第5章 Confession
為了避開中秋國慶的高速堵車,長帆俱樂部的自駕游時間卡在周二中午出發。顧一銘趁周一把宿舍好好收拾了一遍,按照方曉的清單,整理出來的行李剛好填滿了一個皮箱。

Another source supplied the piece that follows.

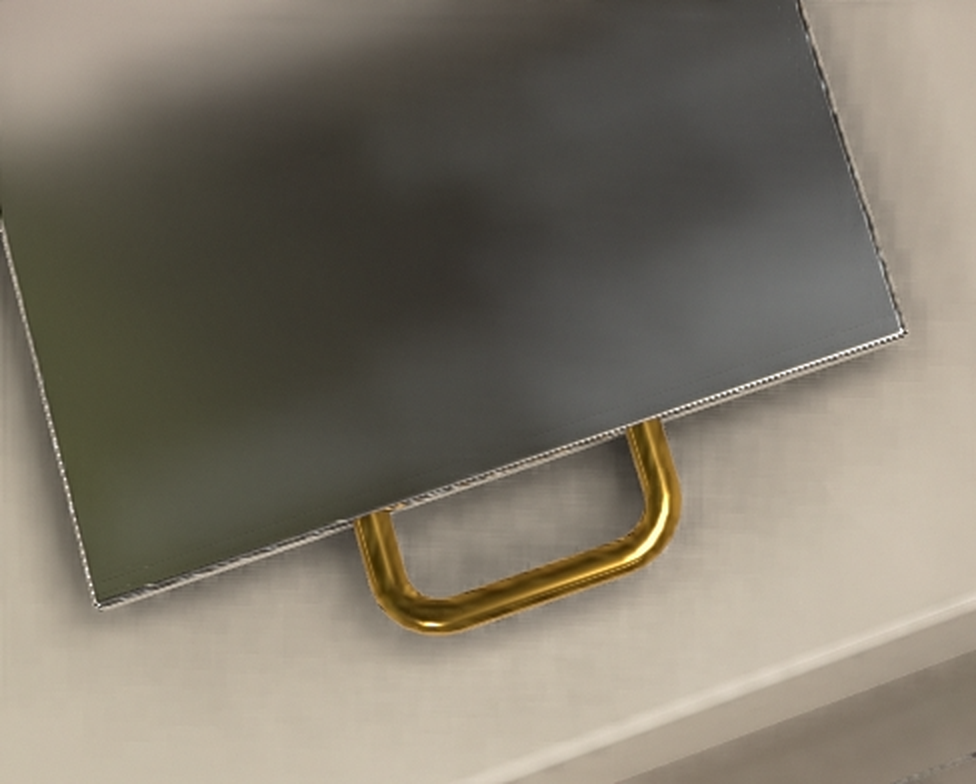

他跟方曉約在上午十點。顧一銘走出訓練基地的大門,便看見停靠在不遠處樹蔭下的一輛深藍色SUV。方曉已經下了車,正倚在車門上低頭看手機。他穿一件深灰色風衣,裏面是淺灰色T恤衫,搭配修身的黑色休閑褲,整個人顏正腿長,眼神冷漠,氣場很是陌生,并不是初見時開朗體貼的形象了。
顧一銘站在基地門口看了一會兒,拖起箱子走了過去。方曉似是注意到滾輪的聲響,擡頭望過來,粲然一笑,好像畫像忽然鮮活。那個笑容蓋過了所有的陰郁,顧一銘于是暫時将疑慮抛在腦後。他迎着陽光走到方曉面前,說:“方曉,早上好。”
五輛車在離高速入口最近的停車場彙合,鄭老板打頭,方曉的車殿後。出京這一段是方曉開,顧一銘坐副駕駛。唐紹趕在出發前一秒才從出租車上沖下來,據說是在棚裏熬夜做完最後一個單子,累得夠嗆,這會兒半躺在後排座椅補覺。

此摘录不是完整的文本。